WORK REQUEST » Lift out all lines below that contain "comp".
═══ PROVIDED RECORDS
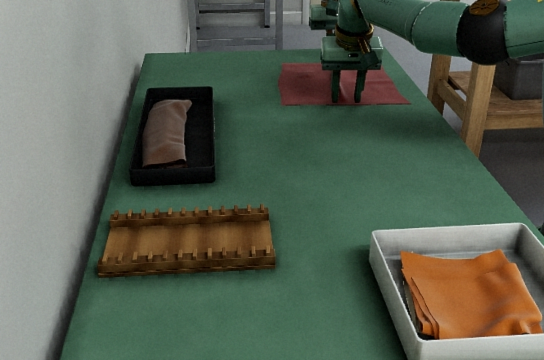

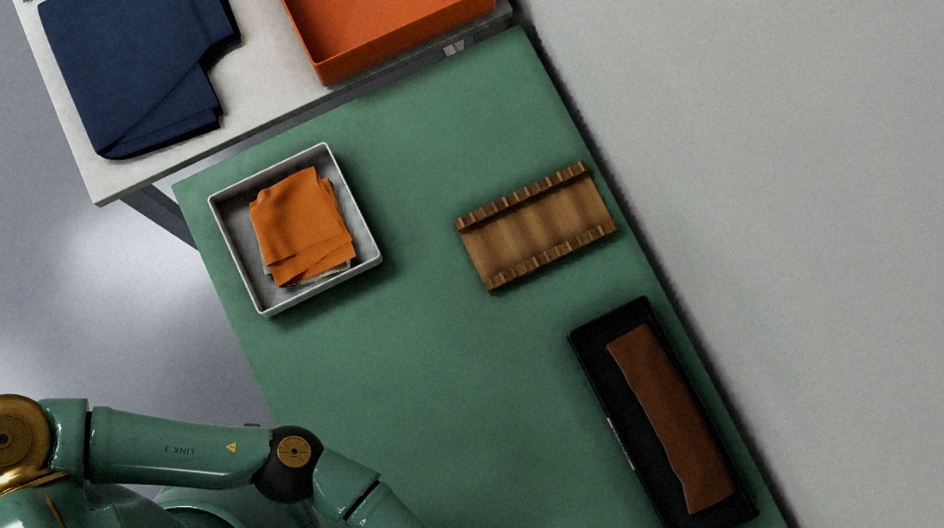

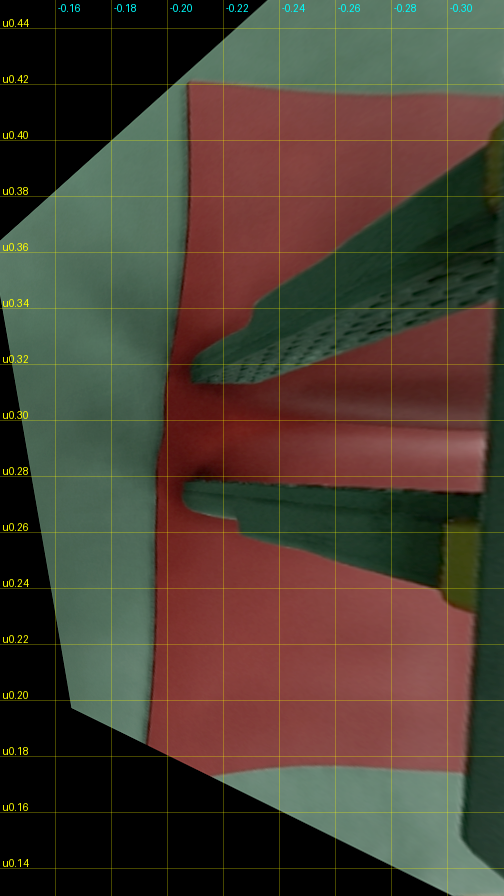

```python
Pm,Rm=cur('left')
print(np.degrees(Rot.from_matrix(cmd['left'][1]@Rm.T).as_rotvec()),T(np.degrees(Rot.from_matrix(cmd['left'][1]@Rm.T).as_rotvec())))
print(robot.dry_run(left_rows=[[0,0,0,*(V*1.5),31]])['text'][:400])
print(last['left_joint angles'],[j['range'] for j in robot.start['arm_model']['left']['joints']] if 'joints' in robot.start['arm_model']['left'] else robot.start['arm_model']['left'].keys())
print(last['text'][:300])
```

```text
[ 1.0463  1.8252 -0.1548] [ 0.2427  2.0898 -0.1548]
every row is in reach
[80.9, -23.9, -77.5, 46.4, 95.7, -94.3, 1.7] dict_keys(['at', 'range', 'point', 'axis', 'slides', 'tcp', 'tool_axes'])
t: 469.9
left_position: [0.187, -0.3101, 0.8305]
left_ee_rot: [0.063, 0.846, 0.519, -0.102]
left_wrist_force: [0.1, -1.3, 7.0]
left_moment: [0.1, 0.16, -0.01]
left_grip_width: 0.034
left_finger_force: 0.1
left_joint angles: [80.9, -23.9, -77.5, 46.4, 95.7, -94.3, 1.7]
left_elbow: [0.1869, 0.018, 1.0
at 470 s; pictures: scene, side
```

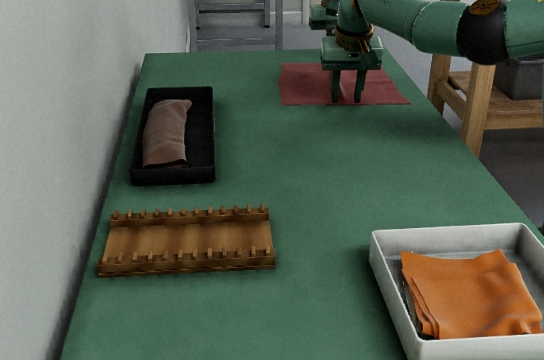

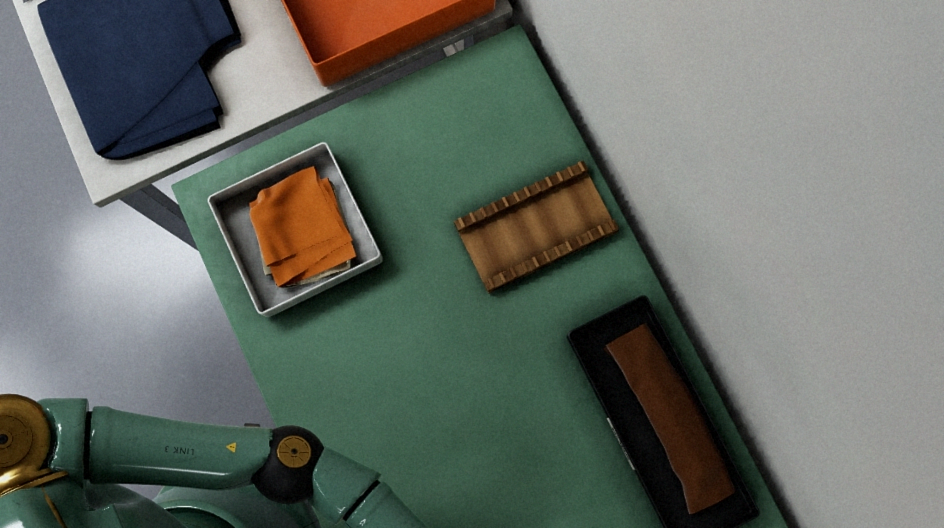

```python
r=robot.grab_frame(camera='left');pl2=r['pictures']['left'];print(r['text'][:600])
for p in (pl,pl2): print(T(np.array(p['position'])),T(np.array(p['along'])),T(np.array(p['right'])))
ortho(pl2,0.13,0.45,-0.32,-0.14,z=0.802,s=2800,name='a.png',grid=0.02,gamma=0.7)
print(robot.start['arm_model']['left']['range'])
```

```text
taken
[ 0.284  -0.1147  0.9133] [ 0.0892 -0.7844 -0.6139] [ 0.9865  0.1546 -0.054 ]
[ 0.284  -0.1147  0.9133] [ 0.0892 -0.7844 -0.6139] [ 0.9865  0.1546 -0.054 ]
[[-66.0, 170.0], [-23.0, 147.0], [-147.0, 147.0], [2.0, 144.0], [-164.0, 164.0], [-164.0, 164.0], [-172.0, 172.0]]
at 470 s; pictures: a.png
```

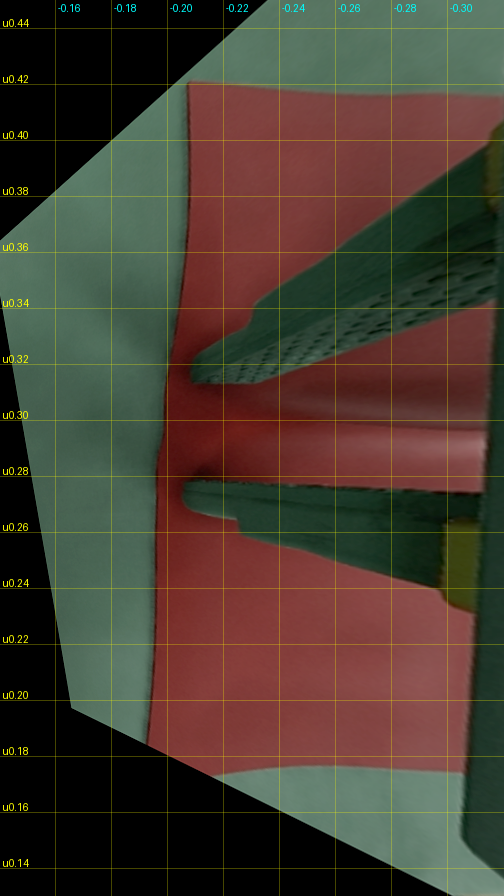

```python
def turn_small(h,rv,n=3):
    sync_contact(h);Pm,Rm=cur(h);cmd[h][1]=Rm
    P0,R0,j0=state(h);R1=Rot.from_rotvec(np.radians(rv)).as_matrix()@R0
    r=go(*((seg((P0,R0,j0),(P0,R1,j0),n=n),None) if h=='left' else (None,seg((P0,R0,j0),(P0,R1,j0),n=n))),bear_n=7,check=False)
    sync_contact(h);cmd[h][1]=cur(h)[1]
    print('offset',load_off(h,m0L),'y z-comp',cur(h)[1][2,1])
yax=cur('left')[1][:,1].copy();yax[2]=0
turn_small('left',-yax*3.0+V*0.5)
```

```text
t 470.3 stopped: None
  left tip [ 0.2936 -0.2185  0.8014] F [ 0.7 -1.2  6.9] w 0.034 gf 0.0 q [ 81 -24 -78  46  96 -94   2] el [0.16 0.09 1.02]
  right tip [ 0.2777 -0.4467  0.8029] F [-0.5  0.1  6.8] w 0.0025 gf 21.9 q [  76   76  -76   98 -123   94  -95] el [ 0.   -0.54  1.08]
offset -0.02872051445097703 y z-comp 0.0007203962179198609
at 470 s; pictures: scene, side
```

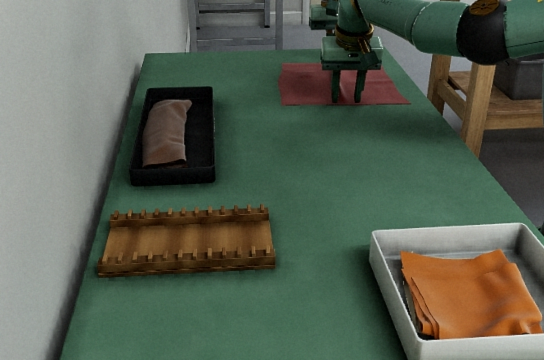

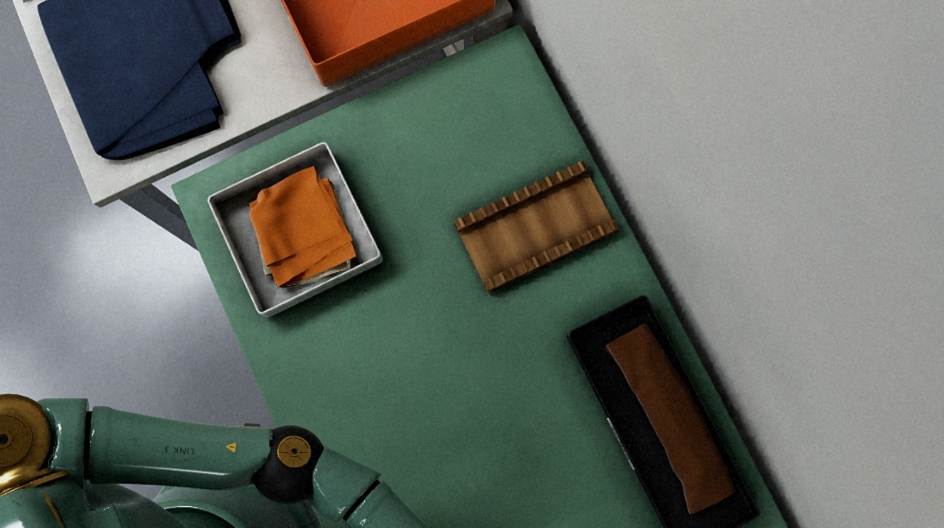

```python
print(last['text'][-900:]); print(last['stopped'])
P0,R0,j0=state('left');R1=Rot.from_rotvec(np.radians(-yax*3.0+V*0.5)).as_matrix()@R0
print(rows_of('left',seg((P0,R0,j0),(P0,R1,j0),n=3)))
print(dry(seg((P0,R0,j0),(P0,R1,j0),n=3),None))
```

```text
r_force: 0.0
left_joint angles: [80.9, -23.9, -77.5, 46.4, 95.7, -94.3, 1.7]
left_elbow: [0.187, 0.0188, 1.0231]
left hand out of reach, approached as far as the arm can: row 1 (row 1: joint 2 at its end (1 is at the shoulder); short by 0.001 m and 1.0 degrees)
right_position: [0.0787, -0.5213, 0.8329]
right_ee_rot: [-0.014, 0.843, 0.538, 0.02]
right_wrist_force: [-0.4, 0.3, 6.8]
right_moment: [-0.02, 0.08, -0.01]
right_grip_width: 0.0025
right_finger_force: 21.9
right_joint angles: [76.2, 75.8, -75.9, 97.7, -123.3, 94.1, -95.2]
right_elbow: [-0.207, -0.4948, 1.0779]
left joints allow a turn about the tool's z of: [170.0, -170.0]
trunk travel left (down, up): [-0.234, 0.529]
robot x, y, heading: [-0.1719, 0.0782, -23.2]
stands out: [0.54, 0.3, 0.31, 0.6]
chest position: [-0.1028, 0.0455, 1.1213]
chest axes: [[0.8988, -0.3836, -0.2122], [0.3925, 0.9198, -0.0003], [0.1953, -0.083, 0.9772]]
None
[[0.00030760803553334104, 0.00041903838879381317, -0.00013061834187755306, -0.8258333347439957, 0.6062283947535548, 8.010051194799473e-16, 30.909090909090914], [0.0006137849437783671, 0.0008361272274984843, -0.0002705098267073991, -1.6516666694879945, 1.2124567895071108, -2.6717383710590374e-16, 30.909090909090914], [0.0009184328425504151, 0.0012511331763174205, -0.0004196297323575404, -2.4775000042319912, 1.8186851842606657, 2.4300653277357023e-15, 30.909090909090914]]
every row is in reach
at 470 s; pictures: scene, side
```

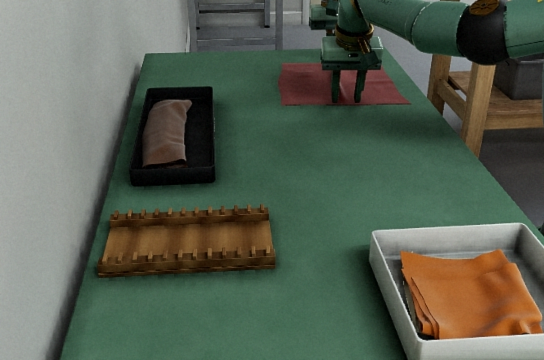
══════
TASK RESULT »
    print('offset',load_off(h,m0L),'y z-comp',cur(h)[1][2,1])
offset -0.02872051445097703 y z-comp 0.0007203962179198609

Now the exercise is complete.